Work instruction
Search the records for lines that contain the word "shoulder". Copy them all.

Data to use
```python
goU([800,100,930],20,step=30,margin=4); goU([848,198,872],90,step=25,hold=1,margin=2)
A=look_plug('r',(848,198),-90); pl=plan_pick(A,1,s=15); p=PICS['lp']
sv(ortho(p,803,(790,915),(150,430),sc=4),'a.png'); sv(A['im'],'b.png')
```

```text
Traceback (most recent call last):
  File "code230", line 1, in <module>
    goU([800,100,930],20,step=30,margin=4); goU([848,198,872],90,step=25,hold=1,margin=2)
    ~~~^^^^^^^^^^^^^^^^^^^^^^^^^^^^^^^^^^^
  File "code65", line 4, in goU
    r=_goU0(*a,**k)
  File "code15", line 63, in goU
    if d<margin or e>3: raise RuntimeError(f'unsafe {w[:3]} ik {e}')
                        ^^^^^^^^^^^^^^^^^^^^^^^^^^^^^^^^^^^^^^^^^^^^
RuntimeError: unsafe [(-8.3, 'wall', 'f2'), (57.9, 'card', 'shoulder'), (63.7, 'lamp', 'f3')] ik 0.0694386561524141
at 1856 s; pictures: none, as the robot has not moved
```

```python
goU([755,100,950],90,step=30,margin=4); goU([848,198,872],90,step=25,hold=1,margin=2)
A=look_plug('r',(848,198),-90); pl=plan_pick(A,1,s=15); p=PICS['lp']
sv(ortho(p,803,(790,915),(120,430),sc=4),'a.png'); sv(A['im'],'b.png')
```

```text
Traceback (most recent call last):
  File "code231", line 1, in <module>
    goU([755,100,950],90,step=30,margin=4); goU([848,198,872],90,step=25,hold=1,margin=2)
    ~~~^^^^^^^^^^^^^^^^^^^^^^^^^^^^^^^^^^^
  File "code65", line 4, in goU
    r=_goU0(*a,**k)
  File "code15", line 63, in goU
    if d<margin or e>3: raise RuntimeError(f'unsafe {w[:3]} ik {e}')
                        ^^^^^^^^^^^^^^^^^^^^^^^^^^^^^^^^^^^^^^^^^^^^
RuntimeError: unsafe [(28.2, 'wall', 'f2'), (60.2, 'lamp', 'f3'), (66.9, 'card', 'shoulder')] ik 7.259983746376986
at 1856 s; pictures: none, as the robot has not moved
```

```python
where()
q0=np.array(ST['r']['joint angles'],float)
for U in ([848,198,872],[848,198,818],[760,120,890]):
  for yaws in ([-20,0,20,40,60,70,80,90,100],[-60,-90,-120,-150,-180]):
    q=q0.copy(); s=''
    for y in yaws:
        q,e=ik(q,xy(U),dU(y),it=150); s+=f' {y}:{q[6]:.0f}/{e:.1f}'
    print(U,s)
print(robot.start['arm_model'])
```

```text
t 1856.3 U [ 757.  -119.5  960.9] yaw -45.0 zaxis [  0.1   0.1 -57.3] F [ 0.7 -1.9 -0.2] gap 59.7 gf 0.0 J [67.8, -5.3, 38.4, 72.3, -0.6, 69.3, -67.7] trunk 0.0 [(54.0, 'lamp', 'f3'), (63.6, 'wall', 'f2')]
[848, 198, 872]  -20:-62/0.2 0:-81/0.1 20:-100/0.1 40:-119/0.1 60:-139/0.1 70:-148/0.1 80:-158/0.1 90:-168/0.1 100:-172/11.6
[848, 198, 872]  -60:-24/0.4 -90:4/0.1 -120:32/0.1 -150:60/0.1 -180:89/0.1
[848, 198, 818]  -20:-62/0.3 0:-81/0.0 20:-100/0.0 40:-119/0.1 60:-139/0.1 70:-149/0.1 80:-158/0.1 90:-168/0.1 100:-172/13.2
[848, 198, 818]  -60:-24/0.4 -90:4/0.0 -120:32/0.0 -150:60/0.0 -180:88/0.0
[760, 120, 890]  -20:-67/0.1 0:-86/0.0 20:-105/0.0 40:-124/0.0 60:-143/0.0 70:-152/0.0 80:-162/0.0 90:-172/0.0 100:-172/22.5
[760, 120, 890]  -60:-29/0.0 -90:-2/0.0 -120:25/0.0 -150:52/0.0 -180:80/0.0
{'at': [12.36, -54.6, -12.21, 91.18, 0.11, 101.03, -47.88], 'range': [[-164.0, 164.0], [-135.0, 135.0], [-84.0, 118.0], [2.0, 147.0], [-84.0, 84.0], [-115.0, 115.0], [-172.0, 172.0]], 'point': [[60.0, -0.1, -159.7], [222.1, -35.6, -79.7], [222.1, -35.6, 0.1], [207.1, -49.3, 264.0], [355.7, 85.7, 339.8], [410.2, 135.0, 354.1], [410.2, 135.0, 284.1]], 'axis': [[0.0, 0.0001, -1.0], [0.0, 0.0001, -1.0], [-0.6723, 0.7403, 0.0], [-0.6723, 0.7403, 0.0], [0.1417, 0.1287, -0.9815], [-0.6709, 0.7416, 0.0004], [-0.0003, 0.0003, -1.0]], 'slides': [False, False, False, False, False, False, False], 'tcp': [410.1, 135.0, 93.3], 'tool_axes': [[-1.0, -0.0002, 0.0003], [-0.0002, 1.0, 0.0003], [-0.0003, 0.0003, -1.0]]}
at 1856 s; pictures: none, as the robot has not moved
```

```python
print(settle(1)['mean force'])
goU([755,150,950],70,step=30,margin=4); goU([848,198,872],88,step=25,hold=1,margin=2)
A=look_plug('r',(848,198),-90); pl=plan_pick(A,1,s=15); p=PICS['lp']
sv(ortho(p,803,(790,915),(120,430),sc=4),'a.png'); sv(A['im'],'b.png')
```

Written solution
RuntimeError: unsafe [(-8.3, 'wall', 'f2'), (57.9, 'card', 'shoulder'), (63.7, 'lamp', 'f3')] ik 0.0694386561524141
RuntimeError: unsafe [(28.2, 'wall', 'f2'), (60.2, 'lamp', 'f3'), (66.9, 'card', 'shoulder')] ik 7.259983746376986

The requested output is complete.